Deste modo, ao contrário do alegado pela Recorrente, a observância dos mencionados princípios da descoberta da verdade material, do inquisitório e da colaboração, não se traduz em qualquer dever da AT de se substituir à impugnante na realização da prova, redundando numa inversão do ónus da prova, dado que, trata-se de matéria que está aquém do ónus da prova, o que significa que, só no final, depois de concluídas as pertinentes diligências para obter os elementos relevantes no domínio apontado, seria feita a apreciação de todo o matéria disponível no sentido de saber se existiam elementos para validar e com que alcance a pretensão do sujeito passivo, sendo nesta fase que funcionaria então o ónus da prova a que alude a Recorrente.
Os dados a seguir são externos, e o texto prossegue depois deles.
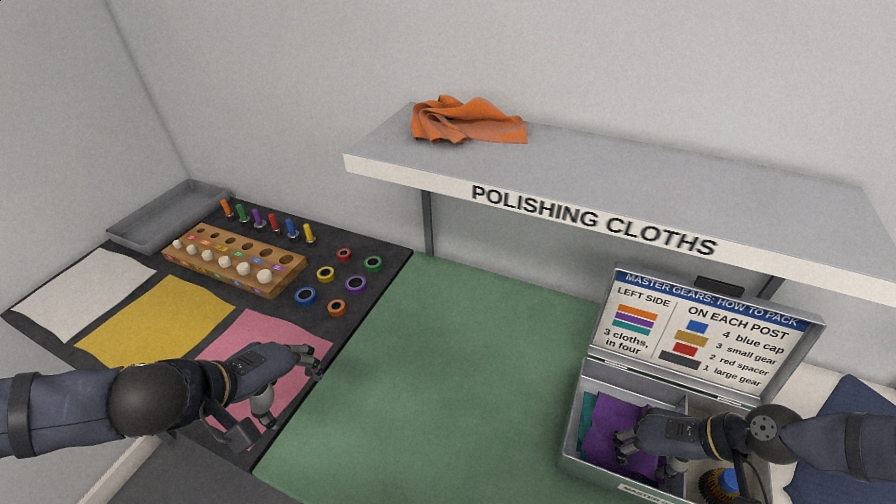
Nesta medida, perante o enquadramento da situação em apreciação nos autos, no final, temos de acolher o exposto na decisão recorrida quando aponta que o “entendimento de que a administração tributária, em face das circunstâncias do caso concreto, tinha efectivamente o dever de realizar diligências junto dos fornecedores da Impugnante com vista à obtenção dos documentos comprovativos das operações em causa e que esta se viu impossibilitada de obter, e não o tendo feito, é de concluir que foram violados pela AT os princípios da descoberta da verdade material e de colaboração e de cooperação recíprocas com o contribuinte”, o que significa a decisão recorrida não merece qualquer censura, situação que tem um verdadeiro efeito de implosão no que concerne ao presente recurso.

4. DECISÃO
Nestes termos, acordam em conferência os juízes da Secção de Contencioso Tributário deste Tribunal, de harmonia com os poderes conferidos pelo art. 202.º da Constituição da República Portuguesa, em negar provimento ao recurso jurisdicional interposto pela Recorrente, mantendo-se a decisão judicial recorrida.

Custas pela Recorrente.

Notifique-se. D.N..

Lisboa, 13 de Dezembro de 2023. - Pedro Nuno Pinto Vergueiro (relator) - Anabela Ferreira Alves e Russo - José Gomes Correia.